Based on the exploits of real life paranormal investigators Ed and Lorraine Warren, James Wan’s The Conjuring reaffirmed our collective cultural obsession with supernatural horror in the modern age.

The film follows the haunting and subsequent investigation of the Perron family home, with Ed and Lorraine Warren serving as the film’s paranormal white knights, riding in to the rescue of the haunted family.

In terms of supernatural horror, it’s an excellent film. Its set design and cinematography make for a creepy and unsettling atmosphere, and The Conjuring‘s effects are convincing and mostly practical. Through its early-’70s aesthetic and its minimal digital effects, The Conjuring is able to deliver some genuine timeless scares, with the tension expertly built throughout by Wan’s clever direction.

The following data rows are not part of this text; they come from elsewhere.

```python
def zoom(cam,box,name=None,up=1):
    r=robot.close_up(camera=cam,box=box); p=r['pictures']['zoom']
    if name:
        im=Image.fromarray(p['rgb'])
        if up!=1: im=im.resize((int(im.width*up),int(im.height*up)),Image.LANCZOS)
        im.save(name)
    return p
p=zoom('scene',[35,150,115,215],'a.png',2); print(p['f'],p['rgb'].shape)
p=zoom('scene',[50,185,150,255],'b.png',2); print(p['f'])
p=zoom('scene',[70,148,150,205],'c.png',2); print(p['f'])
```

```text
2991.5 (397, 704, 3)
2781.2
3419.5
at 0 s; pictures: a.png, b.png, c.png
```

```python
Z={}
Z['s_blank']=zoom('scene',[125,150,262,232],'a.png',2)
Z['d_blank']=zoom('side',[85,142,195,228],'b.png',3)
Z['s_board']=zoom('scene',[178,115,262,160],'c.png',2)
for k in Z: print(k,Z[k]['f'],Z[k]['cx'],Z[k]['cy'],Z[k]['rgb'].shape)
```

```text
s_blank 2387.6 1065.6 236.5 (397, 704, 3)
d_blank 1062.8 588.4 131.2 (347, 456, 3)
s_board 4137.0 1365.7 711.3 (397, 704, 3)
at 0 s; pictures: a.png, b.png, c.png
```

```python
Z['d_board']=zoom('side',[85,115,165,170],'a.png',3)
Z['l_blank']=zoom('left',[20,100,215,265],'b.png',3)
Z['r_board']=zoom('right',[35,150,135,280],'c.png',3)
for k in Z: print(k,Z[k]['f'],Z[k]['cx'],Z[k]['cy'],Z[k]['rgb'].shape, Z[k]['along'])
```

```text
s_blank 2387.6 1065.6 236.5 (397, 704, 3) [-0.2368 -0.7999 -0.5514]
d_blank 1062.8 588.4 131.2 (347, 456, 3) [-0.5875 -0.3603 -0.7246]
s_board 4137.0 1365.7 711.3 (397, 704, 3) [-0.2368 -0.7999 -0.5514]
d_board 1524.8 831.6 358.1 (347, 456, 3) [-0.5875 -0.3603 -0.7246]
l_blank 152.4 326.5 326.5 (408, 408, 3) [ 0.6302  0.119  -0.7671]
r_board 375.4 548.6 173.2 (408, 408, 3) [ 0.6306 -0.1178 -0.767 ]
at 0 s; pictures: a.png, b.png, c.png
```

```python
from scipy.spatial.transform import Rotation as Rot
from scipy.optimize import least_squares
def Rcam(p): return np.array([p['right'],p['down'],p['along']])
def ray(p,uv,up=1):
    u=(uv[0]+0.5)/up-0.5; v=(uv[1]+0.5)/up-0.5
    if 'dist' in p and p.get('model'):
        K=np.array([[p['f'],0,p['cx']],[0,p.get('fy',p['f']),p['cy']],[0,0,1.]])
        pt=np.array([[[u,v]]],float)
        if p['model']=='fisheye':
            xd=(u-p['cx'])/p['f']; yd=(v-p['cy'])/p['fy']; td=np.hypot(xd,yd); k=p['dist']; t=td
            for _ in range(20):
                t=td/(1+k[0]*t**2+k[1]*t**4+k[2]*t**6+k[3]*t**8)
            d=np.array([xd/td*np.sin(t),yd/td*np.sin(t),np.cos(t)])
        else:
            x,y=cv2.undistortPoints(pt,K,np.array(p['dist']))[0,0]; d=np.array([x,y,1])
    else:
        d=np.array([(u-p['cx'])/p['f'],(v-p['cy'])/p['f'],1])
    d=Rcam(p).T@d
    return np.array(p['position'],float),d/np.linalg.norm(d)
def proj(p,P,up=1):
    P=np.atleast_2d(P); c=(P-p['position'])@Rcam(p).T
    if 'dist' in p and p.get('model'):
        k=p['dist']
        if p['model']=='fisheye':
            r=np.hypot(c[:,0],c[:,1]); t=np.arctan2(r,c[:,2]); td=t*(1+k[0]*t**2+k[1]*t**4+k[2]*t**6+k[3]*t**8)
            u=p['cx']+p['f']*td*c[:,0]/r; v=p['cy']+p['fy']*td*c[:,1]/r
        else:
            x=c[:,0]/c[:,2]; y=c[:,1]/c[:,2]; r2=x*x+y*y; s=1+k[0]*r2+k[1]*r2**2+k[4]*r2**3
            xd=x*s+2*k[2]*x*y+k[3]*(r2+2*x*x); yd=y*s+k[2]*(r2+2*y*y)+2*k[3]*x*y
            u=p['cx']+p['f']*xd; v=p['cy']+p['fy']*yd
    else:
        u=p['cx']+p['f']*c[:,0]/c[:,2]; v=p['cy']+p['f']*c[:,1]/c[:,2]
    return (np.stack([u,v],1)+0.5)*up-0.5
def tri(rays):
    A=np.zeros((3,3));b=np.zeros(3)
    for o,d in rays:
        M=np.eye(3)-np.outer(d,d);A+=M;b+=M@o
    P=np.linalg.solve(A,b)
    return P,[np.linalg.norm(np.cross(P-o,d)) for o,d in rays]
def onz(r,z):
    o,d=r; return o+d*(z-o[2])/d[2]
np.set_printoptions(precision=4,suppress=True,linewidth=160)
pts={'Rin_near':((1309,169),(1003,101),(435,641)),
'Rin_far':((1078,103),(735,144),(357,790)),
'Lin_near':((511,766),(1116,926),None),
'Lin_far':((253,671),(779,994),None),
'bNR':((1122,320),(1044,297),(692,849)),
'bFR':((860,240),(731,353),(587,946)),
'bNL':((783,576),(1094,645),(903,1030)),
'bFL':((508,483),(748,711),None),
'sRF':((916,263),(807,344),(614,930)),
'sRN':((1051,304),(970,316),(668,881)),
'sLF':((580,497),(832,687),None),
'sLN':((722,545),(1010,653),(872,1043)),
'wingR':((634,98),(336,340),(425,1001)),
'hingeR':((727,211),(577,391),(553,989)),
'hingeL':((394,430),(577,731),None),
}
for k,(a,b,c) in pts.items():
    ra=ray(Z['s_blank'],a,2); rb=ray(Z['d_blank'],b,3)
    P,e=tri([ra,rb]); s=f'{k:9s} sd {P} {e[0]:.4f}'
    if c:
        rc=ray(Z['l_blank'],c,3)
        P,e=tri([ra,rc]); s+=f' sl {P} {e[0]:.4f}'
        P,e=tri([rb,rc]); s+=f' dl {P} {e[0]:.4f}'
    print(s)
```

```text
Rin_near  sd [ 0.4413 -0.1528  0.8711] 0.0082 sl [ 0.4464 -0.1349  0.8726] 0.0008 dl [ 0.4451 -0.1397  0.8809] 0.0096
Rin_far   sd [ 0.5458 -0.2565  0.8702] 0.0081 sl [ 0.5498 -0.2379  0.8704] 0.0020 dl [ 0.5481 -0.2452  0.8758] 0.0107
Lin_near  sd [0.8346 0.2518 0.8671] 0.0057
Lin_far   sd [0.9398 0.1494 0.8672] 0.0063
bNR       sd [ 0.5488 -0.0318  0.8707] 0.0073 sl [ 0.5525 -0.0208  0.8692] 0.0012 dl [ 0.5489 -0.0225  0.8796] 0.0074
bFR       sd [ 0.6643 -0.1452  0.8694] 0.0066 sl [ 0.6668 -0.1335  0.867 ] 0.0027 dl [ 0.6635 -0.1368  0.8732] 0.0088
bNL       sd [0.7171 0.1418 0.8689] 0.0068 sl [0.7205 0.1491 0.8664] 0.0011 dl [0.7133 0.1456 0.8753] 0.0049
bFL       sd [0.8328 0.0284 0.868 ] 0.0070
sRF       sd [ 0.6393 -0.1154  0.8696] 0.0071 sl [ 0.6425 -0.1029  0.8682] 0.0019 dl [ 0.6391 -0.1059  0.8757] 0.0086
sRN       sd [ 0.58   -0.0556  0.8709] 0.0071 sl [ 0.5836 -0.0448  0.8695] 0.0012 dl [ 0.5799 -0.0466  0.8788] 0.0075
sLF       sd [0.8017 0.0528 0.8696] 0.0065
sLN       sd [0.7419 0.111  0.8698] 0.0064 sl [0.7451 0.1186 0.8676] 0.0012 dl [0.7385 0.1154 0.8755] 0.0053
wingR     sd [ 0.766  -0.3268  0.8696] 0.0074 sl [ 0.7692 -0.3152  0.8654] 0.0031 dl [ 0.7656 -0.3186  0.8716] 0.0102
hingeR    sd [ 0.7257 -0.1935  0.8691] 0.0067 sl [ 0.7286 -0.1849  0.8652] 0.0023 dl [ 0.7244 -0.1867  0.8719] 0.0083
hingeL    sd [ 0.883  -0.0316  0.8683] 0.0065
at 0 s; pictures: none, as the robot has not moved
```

The Conjuring is an enjoyably unsettling watch, expertly put together in order to maximize the effectiveness of its jump scares. While the genre’s reliance on jump scares has long grown tiresome, The Conjuring uses them sparingly in favor of building atmosphere and developing characters.

However, The Conjuring isn’t without its weaker aspects. The film’s inspiration – the real Perron family’s supposed haunting – has had its authenticity called into question, and The Conjuring does nothing at all to address this, instead simply labeling the doubtful as “skeptics” and moving on with its supernatural story. While this is generally a necessary evil for a story like The Conjuring‘s, it feels like a failed opportunity, with the film content to rest on the assumption that its audience will accept its supposed true story without question.

Similarly, the film features heavy religious overtones, with the existence (and intervention) of the power of God implied or alluded to throughout. It was perhaps unavoidable, given that the film features more than one exorcism, but it presents a few deeper issues that can’t be ignored. The Conjuring‘s haunting is caused by the spirit of a witch (the cousin of a woman killed in the Salem witch trials) who sacrificed her own child to the Devil and has spent the centuries since possessing mothers in order to have them kill their children. This paints a very simplistic and problematic picture of a singularly horrific historical event – effectively claiming through its narrative that the innocents killed in the trials were actual witches and that the witch trials were a justified hunt for real evil.

All of that narrative subtext certainly lends a less favorable air to proceedings, but even under that sort of scrutiny, The Conjuring remains an enjoyable experience. Its relentless tension and excellent use of practical effects makes for some genuinely haunting scares, and even after several viewings, its jump scares hold up as both relevant to the plot and consistently scary – there’s a reliance on the inherent shock, but there’s genuine terror behind them, and that’s what sets The Conjuring apart from other supernatural horror.

It’s not the most innovative film, but it takes tired tropes and polishes them up before presenting them in all their glory, and it’s almost impossible not to feel both thrilled and terrified in equal measure.


Rating: 70%

Summary: What it lacks in story, it makes up for in atmosphere. The Conjuring is supernatural horror as it should be – creepy and unrelenting.

Highlights: The film’s use of darkness and the occasional appearance of a pair of hands or feet serve as its best bone-chilling moments.